As for the subsequent history of Supreme Court decisions? The decisions in question didn’t happen until well after the Founding itself, and even the 1825 Wayman case might be read to endorse the anti-alienation principle rather than the nondelegation doctrine, given the comment that “Congress may certainly delegate to others powers which the legislature may rightfully exercise itself.” If that’s right, true nondelegation arguments didn’t really start to crop up until later in the 19th century — though I would argue that Wayman‘s distinction between “important subjects” and “fill[ing] up the details” in areas of “lesser interest” is hard to sell as a distinction between delegating one’s powers and alienating them.

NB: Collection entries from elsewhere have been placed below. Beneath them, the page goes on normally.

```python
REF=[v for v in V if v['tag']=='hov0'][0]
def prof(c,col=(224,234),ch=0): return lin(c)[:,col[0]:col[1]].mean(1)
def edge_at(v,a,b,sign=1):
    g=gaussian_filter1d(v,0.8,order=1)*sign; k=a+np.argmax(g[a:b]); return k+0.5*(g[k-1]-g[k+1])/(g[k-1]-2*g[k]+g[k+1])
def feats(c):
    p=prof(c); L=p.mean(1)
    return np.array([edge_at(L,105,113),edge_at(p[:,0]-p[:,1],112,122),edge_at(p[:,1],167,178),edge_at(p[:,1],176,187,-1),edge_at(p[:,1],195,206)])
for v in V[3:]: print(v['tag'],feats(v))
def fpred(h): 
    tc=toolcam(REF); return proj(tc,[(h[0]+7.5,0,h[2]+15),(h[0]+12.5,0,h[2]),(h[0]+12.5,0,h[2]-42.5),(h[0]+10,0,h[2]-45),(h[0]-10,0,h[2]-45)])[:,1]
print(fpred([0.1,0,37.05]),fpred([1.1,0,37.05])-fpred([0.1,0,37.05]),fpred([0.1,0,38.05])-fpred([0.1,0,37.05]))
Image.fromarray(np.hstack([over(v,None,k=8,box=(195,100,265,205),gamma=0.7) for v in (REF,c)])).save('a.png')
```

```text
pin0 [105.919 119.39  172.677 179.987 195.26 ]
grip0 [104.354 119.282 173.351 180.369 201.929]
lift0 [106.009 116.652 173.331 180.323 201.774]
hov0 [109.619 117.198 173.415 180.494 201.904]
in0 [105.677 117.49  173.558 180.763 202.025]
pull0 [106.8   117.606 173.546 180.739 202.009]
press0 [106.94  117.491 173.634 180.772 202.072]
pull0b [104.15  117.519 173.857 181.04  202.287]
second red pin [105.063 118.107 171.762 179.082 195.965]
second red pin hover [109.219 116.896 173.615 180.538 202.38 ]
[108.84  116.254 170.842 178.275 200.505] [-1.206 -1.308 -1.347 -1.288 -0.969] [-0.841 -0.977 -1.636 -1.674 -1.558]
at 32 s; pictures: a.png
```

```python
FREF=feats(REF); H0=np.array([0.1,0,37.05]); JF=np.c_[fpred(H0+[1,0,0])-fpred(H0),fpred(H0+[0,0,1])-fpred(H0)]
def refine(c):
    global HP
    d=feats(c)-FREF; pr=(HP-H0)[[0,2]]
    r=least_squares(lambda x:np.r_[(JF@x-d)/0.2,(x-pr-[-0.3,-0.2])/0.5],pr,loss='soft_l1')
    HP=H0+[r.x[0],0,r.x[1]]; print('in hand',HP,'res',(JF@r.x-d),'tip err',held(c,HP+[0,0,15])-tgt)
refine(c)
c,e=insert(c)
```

Regardless, to hear Mortenson and Bagley tell it, the nondelegation doctrine is a complete fiction. It did not exist at the Founding and virtually never made any difference, even during the much-later years when the Supreme Court professed to believe in it. There’s no reason, or at least no originalist reason, to revive it and pump it full of steroids today.
Reading the Tea Leaves
Mortenson and Bagley have hardly provided a definitive debunking of Gorsuch’s argument for the nondelegation doctrine. Responses to their work are already trickling out; Ilan Wurman, for instance, has a blog post challenging the way they reinterpret Locke’s view and questioning the relevance of some of the Founding-era delegations cited. But even Wurman says the paper should prompt a rethinking of exactly where to draw the line between allowed and disallowed delegations, which in turn raises the question of how courts could enforce a reinvigorated nondelegation doctrine in a fair and objective way.
I’m not big into predictions, but my guess is that the arguments of Mortenson and Bagley won’t prove quite strong enough to knock the nondelegation-revival train off its tracks. When they find a case they like, I think the conservatives on the Court will at least nominally return to the 1825 “fill up the details” standard, but probably will not prove eager to strike down one hugely consequential law after another on that basis. They can’t go too far down that road without losing a vote or two over concerns about judicial activism, highly subjective line-drawing, and the Court’s own legitimacy, so they’ll mostly stick to smaller, less publicly known provisions — such as the one challenged in Gundy, which gave the attorney general full discretion over whether and how to register sex offenders who’d been convicted before the sex-offender-registry law went into effect.
Of course, none of this says anything about Congress’s blame for the administrative state. Even if the Constitution allows legislators to punt countless zillion-dollar decisions to the executive branch, so that each administration can undo the actions of the last in pursuit of its own whims, there’s no excuse for actually doing so. Not everything that’s constitutional is also a good idea.